In this study, we measured high levels of
Cox-2 and H-
Pgds transcripts whereas no modification of
Cox-1 has been measured in HQL-79 treated ovaries. The functional coupling between H-Pgds/Cox-1 or H-Pgds/Cox-2 has been demonstrated respectively, in the immediate or the delayed response in mast cells during the cytokine stimulation [
38], even though tightly coupling between H-Pgds and Cox-1 is preferentially documented [
36,
57]. The up-regulation of Cox-2 associated with the down-regulation of H-Pgds protein expression upon HQL-79 treatment has been previously described in the mouse ischemic brain [
58]. In the ovary, we can assume that partial depletion of PGD2 might induce
Cox-2 gene expression that in turn, might activate H-Pgds expression in order to restore the intraovarian PGD2 content. PGJ2, a PGD2 metabolite was shown to inhibit osteoblastic differentiation through PPARγ activation and down-regulation of Cox-2 [
59]. This process would take place without any interaction with other prostanoid-synthetizing mechanisms as it has been previously reported in other systems, induction of fever [
60] or induction of inflammation in muscle necrosis [
61], since PGE2 and PGF2α prostaglandin pathways are not modified upon HQL-79 treatment.

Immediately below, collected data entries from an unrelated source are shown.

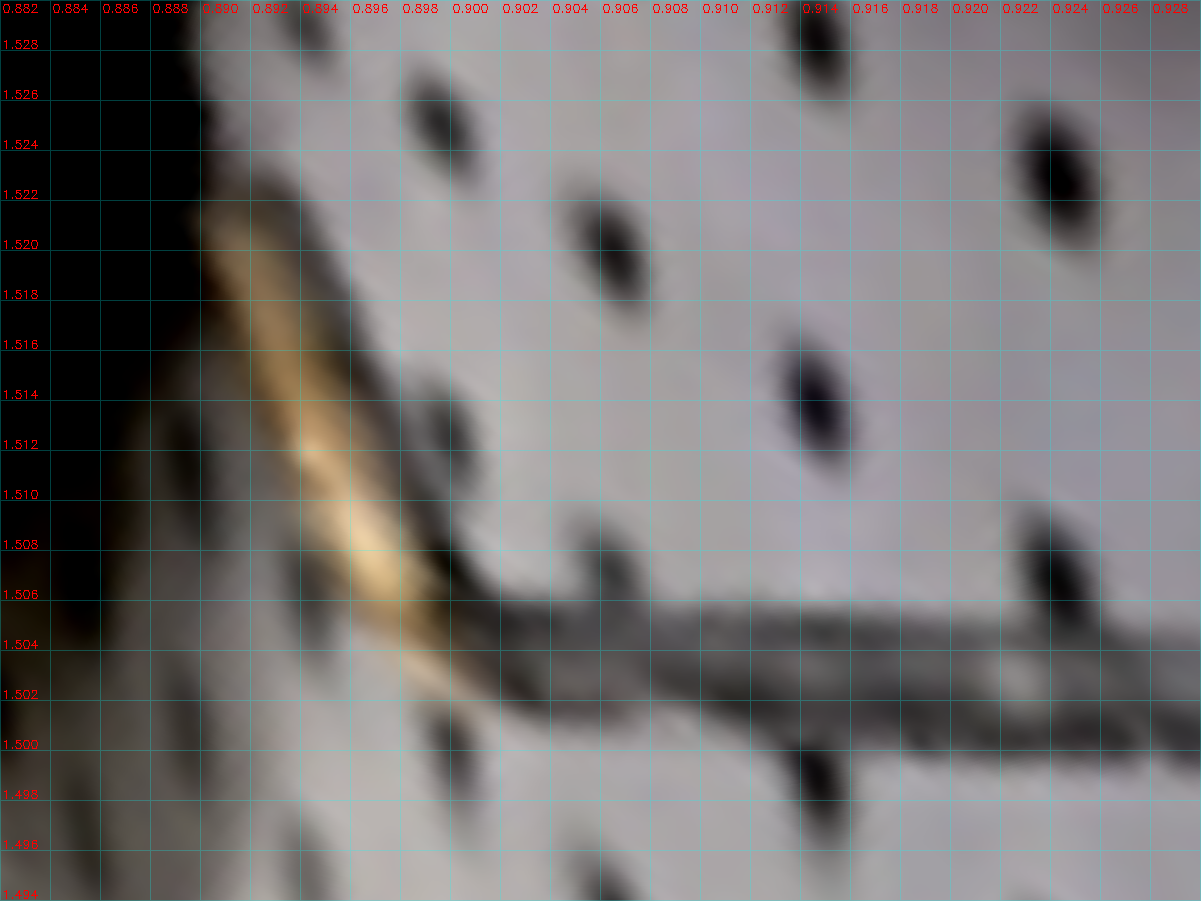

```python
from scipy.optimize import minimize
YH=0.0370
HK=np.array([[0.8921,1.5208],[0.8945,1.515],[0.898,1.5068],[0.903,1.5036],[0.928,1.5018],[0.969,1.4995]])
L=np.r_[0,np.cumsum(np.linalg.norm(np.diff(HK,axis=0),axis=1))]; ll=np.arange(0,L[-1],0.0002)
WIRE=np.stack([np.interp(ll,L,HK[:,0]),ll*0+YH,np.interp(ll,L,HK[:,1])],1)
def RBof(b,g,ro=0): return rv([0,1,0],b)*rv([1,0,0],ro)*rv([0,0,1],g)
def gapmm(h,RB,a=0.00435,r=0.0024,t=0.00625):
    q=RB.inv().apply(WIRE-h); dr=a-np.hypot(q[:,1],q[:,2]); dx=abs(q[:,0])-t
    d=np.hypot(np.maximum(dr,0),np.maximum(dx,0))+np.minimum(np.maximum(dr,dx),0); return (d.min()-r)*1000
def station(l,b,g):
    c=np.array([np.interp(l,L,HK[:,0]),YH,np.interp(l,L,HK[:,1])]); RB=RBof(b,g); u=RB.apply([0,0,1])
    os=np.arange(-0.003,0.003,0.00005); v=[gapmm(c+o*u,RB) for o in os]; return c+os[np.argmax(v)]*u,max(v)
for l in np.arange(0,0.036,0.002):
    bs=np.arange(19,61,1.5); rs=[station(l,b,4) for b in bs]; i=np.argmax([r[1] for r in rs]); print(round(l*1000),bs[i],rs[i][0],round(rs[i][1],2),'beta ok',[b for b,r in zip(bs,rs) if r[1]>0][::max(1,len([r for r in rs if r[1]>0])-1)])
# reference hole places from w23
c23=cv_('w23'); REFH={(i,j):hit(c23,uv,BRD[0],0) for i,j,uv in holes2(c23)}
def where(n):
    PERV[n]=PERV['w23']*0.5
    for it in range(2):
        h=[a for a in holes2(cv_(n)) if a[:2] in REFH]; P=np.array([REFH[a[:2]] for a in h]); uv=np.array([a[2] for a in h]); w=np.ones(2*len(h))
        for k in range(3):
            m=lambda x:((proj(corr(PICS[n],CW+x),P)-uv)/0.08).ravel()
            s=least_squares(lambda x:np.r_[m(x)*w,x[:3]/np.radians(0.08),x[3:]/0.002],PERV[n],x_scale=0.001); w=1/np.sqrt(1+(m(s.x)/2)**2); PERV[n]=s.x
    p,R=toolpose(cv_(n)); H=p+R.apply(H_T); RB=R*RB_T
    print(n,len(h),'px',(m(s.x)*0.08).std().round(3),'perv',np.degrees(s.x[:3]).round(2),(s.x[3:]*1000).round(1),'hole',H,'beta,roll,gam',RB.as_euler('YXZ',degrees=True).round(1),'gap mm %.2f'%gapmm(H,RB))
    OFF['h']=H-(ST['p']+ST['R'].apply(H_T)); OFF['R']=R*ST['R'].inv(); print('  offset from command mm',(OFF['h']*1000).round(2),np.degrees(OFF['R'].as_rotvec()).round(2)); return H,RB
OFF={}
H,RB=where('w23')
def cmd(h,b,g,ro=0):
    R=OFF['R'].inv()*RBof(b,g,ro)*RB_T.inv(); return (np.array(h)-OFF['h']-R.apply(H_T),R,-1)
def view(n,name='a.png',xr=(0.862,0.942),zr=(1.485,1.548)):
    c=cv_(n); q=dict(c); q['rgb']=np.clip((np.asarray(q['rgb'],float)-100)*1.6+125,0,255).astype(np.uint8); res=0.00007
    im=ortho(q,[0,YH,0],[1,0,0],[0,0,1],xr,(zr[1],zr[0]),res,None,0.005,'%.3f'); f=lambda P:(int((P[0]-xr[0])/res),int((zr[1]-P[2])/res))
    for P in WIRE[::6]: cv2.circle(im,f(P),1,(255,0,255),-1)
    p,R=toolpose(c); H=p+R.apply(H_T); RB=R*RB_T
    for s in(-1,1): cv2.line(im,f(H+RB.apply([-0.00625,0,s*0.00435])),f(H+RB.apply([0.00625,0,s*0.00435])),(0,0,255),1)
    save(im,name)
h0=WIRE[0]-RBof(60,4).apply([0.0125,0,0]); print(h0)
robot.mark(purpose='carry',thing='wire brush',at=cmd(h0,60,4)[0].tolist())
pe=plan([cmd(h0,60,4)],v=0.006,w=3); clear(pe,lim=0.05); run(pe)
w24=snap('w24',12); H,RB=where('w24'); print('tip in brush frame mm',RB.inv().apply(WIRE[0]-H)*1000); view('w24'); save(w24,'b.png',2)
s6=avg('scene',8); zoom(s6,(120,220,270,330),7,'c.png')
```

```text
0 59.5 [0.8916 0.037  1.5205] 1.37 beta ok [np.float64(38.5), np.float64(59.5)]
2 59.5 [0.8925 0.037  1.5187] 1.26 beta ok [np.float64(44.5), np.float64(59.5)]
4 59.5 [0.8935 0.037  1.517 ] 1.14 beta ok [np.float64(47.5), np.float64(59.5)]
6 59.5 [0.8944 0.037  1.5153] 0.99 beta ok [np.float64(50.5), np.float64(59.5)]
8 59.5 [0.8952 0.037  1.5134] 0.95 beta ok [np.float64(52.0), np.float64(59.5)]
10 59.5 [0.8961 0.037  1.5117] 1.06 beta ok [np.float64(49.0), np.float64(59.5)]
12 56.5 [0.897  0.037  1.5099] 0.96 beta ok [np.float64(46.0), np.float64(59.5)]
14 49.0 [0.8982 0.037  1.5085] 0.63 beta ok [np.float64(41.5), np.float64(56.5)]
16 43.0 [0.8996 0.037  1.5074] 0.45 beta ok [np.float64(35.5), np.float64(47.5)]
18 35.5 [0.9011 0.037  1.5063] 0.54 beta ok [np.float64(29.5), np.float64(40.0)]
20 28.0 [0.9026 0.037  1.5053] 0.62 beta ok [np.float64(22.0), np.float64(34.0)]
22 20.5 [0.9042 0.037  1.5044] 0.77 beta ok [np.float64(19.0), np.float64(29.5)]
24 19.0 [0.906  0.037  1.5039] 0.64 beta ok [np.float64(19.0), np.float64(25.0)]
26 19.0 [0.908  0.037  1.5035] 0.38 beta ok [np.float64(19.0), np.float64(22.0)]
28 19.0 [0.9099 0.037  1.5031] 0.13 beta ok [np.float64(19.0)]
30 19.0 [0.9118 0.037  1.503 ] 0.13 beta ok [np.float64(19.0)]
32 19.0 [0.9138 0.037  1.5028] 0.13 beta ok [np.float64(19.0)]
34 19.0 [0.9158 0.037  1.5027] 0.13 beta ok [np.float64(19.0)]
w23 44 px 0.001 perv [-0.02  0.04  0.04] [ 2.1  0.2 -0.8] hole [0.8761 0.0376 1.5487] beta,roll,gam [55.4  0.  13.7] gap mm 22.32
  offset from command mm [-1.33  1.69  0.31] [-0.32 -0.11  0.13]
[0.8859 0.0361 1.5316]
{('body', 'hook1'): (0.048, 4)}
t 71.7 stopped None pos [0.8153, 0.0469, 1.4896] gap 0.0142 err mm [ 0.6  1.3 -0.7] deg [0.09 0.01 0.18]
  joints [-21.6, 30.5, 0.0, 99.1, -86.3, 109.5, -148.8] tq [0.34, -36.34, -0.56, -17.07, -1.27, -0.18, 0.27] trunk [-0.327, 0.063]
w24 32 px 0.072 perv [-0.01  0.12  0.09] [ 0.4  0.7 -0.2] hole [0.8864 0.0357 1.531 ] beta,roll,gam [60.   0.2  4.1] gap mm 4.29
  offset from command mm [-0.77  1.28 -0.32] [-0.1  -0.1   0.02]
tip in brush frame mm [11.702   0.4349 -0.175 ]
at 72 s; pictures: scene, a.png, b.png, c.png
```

Using the H-Pgds specific inhibitor HQL-79 known to exactly mimic the phenotype of
H-Pgds KO mice in various systems such as inflammation, muscle necrosis [
31,
38], we identify an important and unappreciated role for PGD2 signaling in modulating the balance of proliferation, differentiation and steroidogenic activity of the granulosa cells, through both FSH dependent and independent mechanisms. Thus, these results suggest PGD2 as a modulator of follicle development, even though no reproductive defects have been reported in female H-
Pgds KO mice [
31,
62]. The physiological importance of PGD2 for ovarian function and normal female fertility might be assessed in this mouse strain or in mice conditionnally invalidated for H-Pgds in the ovary under the control of Anti-Müllerian hormone (Amh) promoter (Amh-cre, [
63]) to overcome a putative central effect of H-Pgds produced PGD2.
Competing interests
The authors declare that they have no competing interests.
Authors' contributions
All authors read and approved the final manuscript. Conceived and designed the experiments: FP, BBB. Performed the experiments: AF, PP, FP, BBB. Analyzed the data: AF, PP, CS, FP, BBB. Contributed reagents/materials/analysis tools: CS, FP, BBB. Wrote the paper: BBB.